In Fig. 2 the PET scanner is depicted, which is assumed to be connected to the gantry and to be placed parallel to the beam nozzle (the beam does not collide with the scanner or its support structure in any situation). A collision study yields a minimal scanner aperture of 75 cm in order for no physical collisions to occur between scanner and patient/couch. If the scanner is placed parallel to the beam nozzle the minimum aperture needed decreases to 65 cm (the present dual-head PET scanner at the GSI therapy facility has 63 cm aperture). These collision studies did not take into account the movement of the scanner into the measurement position.

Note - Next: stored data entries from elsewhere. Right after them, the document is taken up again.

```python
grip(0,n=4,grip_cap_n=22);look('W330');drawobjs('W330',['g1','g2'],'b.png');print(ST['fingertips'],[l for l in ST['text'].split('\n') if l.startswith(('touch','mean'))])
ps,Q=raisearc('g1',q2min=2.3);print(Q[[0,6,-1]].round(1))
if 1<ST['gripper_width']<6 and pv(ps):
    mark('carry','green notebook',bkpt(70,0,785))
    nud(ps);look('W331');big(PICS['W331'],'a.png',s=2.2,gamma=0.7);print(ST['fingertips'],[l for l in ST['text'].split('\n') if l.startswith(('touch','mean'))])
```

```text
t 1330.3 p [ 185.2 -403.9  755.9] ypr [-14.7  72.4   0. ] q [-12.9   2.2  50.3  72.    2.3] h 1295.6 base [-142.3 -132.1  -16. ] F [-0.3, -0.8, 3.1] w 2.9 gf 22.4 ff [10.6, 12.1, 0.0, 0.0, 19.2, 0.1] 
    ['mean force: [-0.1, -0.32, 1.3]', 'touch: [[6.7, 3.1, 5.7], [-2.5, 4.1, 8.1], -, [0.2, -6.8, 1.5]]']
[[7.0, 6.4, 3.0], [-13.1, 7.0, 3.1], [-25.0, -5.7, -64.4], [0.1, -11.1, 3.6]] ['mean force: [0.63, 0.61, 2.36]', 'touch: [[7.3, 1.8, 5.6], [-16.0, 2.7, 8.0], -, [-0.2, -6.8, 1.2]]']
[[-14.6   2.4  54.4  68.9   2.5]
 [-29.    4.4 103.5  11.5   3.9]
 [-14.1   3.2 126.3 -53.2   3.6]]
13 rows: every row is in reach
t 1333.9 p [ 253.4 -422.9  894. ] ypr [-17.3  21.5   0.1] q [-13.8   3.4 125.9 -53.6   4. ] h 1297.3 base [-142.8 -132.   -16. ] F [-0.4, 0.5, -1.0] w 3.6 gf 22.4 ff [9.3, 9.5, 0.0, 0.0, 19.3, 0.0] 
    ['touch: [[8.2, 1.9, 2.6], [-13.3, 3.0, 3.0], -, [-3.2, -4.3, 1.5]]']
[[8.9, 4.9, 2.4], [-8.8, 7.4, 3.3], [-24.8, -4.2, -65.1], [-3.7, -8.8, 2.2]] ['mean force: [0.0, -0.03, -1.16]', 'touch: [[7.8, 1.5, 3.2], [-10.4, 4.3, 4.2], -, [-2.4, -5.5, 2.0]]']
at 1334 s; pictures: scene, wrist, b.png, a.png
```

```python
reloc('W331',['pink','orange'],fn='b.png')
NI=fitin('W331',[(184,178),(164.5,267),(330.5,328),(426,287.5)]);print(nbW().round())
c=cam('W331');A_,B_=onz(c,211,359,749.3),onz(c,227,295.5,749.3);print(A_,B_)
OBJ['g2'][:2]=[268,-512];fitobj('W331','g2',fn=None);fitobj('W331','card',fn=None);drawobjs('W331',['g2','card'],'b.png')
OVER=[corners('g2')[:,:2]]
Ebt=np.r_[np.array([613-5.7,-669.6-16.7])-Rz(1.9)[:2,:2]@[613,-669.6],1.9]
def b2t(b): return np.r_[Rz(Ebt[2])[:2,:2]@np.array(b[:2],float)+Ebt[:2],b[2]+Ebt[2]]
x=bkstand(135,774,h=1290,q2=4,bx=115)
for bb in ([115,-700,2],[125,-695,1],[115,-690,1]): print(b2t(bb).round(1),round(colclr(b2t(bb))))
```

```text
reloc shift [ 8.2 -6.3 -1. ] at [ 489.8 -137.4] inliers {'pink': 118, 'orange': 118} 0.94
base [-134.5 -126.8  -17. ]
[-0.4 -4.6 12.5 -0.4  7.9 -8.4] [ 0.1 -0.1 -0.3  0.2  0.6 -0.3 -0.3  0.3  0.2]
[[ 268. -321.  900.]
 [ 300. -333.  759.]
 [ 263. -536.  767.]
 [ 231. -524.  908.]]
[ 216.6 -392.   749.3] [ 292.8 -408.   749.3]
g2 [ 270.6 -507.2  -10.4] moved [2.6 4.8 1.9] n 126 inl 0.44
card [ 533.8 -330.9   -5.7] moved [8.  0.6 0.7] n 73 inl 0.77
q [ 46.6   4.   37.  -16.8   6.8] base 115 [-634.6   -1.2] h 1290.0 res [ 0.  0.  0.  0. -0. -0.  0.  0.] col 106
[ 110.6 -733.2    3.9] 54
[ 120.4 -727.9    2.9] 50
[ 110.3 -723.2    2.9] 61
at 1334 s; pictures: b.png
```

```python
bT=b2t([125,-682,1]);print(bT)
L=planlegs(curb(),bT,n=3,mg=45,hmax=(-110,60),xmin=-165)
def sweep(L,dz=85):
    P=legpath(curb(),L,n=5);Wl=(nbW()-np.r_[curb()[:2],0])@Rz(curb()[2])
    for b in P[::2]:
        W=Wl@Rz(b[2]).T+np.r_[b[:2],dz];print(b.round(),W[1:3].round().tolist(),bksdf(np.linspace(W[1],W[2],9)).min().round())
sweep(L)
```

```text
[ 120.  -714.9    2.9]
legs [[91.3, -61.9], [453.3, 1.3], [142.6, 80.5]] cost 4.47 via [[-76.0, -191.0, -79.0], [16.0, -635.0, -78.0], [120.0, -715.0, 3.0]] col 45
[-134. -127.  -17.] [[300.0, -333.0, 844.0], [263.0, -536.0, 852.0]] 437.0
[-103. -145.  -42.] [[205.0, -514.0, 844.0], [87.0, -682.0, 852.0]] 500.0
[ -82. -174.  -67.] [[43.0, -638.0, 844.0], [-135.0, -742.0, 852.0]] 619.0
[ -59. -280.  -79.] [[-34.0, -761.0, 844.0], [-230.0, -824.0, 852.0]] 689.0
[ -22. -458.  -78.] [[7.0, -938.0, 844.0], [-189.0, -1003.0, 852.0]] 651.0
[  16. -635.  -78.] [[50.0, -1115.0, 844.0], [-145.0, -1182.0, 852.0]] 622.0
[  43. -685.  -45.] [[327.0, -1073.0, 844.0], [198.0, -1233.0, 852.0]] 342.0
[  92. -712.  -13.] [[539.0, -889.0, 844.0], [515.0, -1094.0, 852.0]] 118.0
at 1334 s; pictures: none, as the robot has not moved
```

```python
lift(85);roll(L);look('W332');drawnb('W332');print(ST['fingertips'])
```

In addition to the collision studies summarized, we have developed the tools to quantify the spatial resolution degradation as one moves from a closed ring to an open ring PET camera configuration: (i) a simulation capable of treating several camera geometries and (ii) a flexible image reconstruction routine being capable of reading the output from the simulations. The reconstruction uses an iterative procedure based on the maximum likelihood estimation maximization algorithm. Due to the enormous amount of crystal combination possibilities (over 150 million), dynamic memory allocation is used in conjunction with a developed factorization scheme, which obliged the routine to differ substantially from the one presently used at the GSI therapy unit [5].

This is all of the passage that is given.